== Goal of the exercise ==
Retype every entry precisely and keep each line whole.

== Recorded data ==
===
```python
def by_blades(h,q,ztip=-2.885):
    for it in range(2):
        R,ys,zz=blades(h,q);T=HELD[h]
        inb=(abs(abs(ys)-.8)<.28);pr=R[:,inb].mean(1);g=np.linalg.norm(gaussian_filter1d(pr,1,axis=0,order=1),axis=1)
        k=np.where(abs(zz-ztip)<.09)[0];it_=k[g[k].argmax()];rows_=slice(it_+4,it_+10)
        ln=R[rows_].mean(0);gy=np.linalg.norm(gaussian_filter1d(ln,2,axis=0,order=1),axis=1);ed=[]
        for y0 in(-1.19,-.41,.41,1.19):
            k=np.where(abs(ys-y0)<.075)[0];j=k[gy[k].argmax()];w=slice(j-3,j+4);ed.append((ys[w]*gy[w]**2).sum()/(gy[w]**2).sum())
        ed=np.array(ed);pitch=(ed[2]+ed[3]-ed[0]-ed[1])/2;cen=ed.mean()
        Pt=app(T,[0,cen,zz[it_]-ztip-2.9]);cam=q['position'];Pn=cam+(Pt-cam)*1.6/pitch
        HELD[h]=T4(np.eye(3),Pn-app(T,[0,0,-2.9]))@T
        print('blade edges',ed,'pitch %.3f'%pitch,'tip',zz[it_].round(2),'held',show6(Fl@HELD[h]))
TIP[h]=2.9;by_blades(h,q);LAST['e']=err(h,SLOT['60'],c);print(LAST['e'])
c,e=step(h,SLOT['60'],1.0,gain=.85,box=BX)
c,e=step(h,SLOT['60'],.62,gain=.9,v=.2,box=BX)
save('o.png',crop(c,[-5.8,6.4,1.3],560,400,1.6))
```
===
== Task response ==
```python
def by_blades(h,q,ztip=-2.885):
    for it in range(2):
        R,ys,zz=blades(h,q);T=HELD[h]
        inb=(abs(abs(ys)-.8)<.28);pr=R[:,inb].mean(1);g=np.linalg.norm(gaussian_filter1d(pr,1,axis=0,order=1),axis=1)
        k=np.where(abs(zz-ztip)<.09)[0];it_=k[g[k].argmax()];rows_=slice(it_+4,it_+10)
        ln=R[rows_].mean(0);gy=np.linalg.norm(gaussian_filter1d(ln,2,axis=0,order=1),axis=1);ed=[]
        for y0 in(-1.19,-.41,.41,1.19):
            k=np.where(abs(ys-y0)<.075)[0];j=k[gy[k].argmax()];w=slice(j-3,j+4);ed.append((ys[w]*gy[w]**2).sum()/(gy[w]**2).sum())
        ed=np.array(ed);pitch=(ed[2]+ed[3]-ed[0]-ed[1])/2;cen=ed.mean()
        Pt=app(T,[0,cen,zz[it_]-ztip-2.9]);cam=q['position'];Pn=cam+(Pt-cam)*1.6/pitch
        HELD[h]=T4(np.eye(3),Pn-app(T,[0,0,-2.9]))@T
        print('blade edges',ed,'pitch %.3f'%pitch,'tip',zz[it_].round(2),'held',show6(Fl@HELD[h]))
TIP[h]=2.9;by_blades(h,q);LAST['e']=err(h,SLOT['60'],c);print(LAST['e'])
c,e=step(h,SLOT['60'],1.0,gain=.85,box=BX)
c,e=step(h,SLOT['60'],.62,gain=.9,v=.2,box=BX)
save('o.png',crop(c,[-5.8,6.4,1.3],560,400,1.6))
```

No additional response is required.